Liputan6.com, Jakarta Pihak kepolisian mengamankan 689 konten video dan gambar pornografi berkaitan dengan anak-anak.Terkait hal ini, Kementerian Pemberdayaan Perempuan dan Perlindungan Anak (KemenPPPA) mengapresiasi upaya Polda Metro Jaya dalam mengungkap kasus penjualan konten pornografi anak secara daring.
“Kami mengapresiasi Polda Metro Jaya dalam mengungkap kasus ini. Langkah ini berdampak signifikan dalam melindungi anak-anak Indonesia dari ancaman kejahatan siber. Pengungkapan 689 konten porno ini berhasil mencegah berlipatgandanya kasus serupa dan menekan ancaman terhadap anak-anak kita,” ujar Deputi Bidang Perlindungan Khusus Anak KemenPPPA, Nahar dalam konferensi pers di Polda Metro Jaya, Jakarta, Jumat (10/1/2025).
Advertisement
Baca Juga
Nahar juga menekankan pentingnya peran Undang-Undang Informasi dan Transaksi Elektronik (UU ITE) dalam penanganan kasus ini. Dia mengingatkan bahwa penyebaran konten pornografi anak dapat berdampak buruk bagi perkembangan anak, baik secara fisik maupun psikologis.
Advertisement
“Kita perlu waspada terhadap bahaya adiksi game online, pornografi, dan penyalahgunaan teknologi informasi lainnya yang dapat merusak otak anak-anak kita.”
“Oleh karena itu, orangtua harus lebih perhatian kepada anak-anak mereka, memberikan pengawasan yang ketat terhadap aktivitas online dan memberikan pujian kepada anak mereka.
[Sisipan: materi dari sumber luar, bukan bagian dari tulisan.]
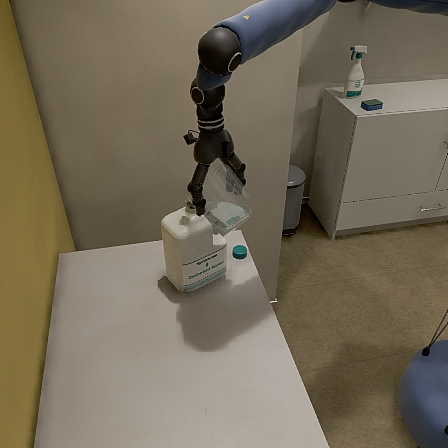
Daripada pujian diberikan predator di media sosial, lebih baik orangtua hadir memberikan perhatian langsung. Kita harus memastikan anak-anak aman dari bahaya ini karena dampaknya jangka panjang,” imbau Nahar.
Gunakan Aplikasi Telegram untuk Jajakan Konten Porno
Dalam kesempatan yang sama, Kabid Humas Polda Metro Jaya, Kombes Polisi Ade Ary Syam Indradi mengungkapkan pelaku berinisial RYS (29) menjual konten-konten negatif tersebut lewat aplikasi Telegram.
Dalam aksinya, tersangka menawarkan paket langganan murah kepada konsumennya, yakni mulai dari Rp 10.000 hingga Rp 15.000 untuk tiga bulan.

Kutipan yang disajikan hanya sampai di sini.